Normally absurdly self-confident, Rahm saw himself as vulnerable. If not, why in the world did he work so hard, so tirelessly, this election cycle? Because a loss could have spelled the end of his career in politics.
So, who is in the wings waiting to be mayor in 2020? Chuy Garcia has had his chance. Bob Fioretti came in fourth last February and then, in what sure looks like an effort to take up Rahm’s apparent offer to pay off Fioretti’s campaign debt, endorsed Rahm. Obviously he has earned no one’s trust. I’d say the leading contender for what I’m guessing will be an open seat—Rahm will move on to bigger political or business prizes—is 32nd ward alderman Scott Waguespack, who won outright in February despite the best efforts to defeat him by Rahm’s operatives and by Rahm’s very rich PAC, Chicago Forward.

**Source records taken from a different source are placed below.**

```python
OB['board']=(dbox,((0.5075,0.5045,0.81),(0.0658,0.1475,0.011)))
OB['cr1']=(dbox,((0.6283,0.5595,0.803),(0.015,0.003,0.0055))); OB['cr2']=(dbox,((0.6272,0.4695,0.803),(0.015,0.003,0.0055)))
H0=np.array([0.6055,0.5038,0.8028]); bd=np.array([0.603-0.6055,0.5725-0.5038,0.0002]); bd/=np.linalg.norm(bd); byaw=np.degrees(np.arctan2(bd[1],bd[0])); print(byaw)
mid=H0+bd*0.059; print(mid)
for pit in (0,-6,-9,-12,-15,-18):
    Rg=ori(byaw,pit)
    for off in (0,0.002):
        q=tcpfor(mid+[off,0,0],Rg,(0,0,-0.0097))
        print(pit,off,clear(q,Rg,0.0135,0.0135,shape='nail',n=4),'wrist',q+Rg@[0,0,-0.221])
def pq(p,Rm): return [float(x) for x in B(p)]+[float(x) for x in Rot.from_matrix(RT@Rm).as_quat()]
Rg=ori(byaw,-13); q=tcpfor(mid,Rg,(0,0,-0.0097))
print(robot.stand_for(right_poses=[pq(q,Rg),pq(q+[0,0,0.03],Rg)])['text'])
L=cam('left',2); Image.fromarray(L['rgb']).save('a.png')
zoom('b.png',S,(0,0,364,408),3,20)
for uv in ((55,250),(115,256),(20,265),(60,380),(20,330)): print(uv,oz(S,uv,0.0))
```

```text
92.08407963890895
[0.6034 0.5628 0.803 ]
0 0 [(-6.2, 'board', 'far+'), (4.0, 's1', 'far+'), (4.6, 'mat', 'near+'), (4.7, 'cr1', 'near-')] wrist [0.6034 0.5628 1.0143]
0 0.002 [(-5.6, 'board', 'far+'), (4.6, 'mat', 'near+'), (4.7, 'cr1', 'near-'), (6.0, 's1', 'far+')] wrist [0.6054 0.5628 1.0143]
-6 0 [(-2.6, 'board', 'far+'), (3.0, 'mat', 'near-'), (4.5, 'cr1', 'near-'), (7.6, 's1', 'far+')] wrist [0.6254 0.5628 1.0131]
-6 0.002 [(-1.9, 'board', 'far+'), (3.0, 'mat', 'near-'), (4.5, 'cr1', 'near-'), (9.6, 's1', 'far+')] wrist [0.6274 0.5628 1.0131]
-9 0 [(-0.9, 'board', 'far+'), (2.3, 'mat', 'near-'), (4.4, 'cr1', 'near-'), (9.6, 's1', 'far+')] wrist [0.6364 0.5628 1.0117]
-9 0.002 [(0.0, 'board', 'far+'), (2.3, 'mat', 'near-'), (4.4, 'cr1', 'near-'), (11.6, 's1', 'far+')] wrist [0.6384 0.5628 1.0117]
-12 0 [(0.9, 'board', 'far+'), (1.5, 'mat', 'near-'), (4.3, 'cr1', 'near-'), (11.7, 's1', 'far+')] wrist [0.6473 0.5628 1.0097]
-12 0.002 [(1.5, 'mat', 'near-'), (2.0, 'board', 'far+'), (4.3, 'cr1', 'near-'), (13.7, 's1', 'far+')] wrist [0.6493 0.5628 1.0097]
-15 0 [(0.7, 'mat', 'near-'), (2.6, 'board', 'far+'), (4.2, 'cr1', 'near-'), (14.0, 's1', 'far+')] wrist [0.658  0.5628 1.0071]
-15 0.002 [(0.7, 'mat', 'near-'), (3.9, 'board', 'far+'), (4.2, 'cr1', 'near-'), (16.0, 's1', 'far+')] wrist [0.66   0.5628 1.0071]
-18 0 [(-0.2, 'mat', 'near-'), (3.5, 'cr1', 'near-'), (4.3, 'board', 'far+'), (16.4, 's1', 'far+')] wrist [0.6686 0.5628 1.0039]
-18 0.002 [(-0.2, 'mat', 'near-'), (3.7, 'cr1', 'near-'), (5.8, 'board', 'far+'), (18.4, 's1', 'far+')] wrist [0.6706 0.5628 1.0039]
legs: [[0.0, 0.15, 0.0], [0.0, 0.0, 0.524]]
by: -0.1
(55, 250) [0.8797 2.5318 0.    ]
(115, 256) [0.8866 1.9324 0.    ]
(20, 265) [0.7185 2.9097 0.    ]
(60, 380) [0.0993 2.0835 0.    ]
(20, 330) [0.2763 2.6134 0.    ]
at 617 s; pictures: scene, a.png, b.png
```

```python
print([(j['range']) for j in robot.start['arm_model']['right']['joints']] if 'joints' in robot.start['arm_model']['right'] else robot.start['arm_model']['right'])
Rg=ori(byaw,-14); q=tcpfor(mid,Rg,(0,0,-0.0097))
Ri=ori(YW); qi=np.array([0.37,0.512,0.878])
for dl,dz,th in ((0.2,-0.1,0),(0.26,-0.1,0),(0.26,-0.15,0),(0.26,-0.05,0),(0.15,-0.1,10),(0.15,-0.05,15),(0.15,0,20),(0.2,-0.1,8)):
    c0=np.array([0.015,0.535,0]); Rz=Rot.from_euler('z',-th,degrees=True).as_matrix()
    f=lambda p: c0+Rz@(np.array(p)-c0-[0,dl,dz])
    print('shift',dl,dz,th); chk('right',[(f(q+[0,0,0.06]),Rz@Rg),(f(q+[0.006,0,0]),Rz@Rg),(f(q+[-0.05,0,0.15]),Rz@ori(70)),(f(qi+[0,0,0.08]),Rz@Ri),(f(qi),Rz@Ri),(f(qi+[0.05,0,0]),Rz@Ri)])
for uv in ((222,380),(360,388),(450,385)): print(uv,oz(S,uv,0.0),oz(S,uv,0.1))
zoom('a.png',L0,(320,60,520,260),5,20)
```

At his concession party, Chuy was reportedly mobbed by his supporters. Not surprising. He was much more than a candidate; he was a cause. He was the “neighborhood” guy who was going to give the city back to working people, the people who built the gritty Chicago of steel mills and stock yards. To them, Rahm Emanuel and his friends Ken Griffin and Michael Sacks and Bruce Rauner were everything that they hated about politics, and part of the reason they felt so squeezed and even hopeless.
If anyone sees Rahm as a cause, I’ve never met that person. Rahm is an operative, a guy who gets stuff done. But he's not, Chuy’s backers often said, necessarily for the benefit of the neighborhood guy and gal, some of whom run into trouble with the law, like Chuy’s son, who grew up in Little Village and who years ago was belonged to a gang.
It is, as Chuy never tired of saying, “a tale of two cities.”
But that was a theme that never caught on. Concretely proving competence and showing a multi-step plan to fix things was what voters wanted in the end. Chuy didn’t do it, and so he lost and lost decisively. It wasn’t even close.